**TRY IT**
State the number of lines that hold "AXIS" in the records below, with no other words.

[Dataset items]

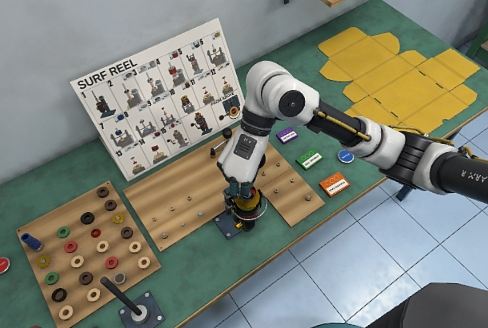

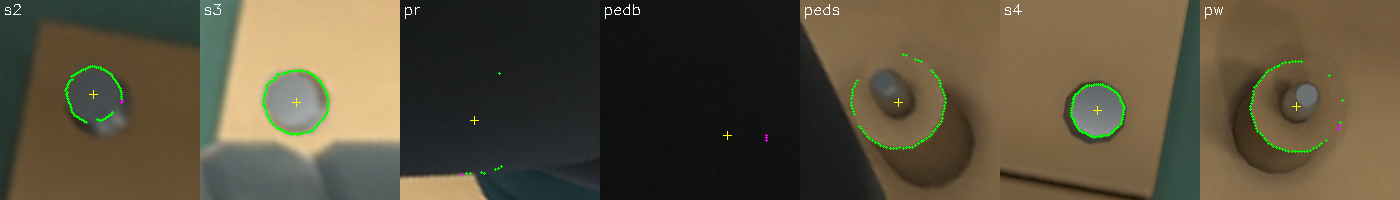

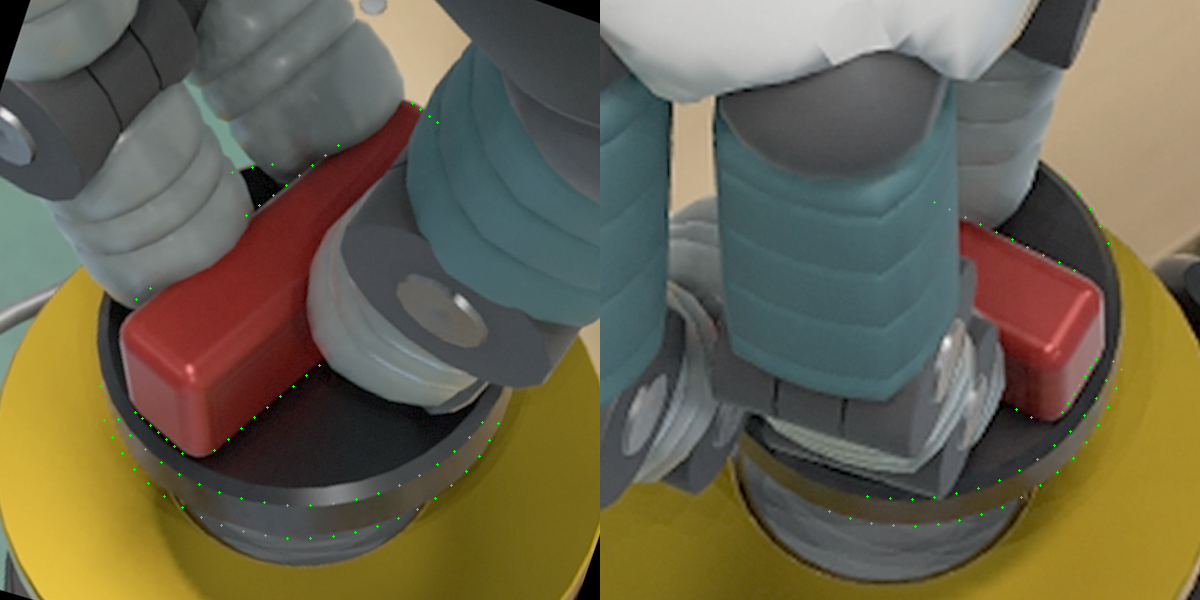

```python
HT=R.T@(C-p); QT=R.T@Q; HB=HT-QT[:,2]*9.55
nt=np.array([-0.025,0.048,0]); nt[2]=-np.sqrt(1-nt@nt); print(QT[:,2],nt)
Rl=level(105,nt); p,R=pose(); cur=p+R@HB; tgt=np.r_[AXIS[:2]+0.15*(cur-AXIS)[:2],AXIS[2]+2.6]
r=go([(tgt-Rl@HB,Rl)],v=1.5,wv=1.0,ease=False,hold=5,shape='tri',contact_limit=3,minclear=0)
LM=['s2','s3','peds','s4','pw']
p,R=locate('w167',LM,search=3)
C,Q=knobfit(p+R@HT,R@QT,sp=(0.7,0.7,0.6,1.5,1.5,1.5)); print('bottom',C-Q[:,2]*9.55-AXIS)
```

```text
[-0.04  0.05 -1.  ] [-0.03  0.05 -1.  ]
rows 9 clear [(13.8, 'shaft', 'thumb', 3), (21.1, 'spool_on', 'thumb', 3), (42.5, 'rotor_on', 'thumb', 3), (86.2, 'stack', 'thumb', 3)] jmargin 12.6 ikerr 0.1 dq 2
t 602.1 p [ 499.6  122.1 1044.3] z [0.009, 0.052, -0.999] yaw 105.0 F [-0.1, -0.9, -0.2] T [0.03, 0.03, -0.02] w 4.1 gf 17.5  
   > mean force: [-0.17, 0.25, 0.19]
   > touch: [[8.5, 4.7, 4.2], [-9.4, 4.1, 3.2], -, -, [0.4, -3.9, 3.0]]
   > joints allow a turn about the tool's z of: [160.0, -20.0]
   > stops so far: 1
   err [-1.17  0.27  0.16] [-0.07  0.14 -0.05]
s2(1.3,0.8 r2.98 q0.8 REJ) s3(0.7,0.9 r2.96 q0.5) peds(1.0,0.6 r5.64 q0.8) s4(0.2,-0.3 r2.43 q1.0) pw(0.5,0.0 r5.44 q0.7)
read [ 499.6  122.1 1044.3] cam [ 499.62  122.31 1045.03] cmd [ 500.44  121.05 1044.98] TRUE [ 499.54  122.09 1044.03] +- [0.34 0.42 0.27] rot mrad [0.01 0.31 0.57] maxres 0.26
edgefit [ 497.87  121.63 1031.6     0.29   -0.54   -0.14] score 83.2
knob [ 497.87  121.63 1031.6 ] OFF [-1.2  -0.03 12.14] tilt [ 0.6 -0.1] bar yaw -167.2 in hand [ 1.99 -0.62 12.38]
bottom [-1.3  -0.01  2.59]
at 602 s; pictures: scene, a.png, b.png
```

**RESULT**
2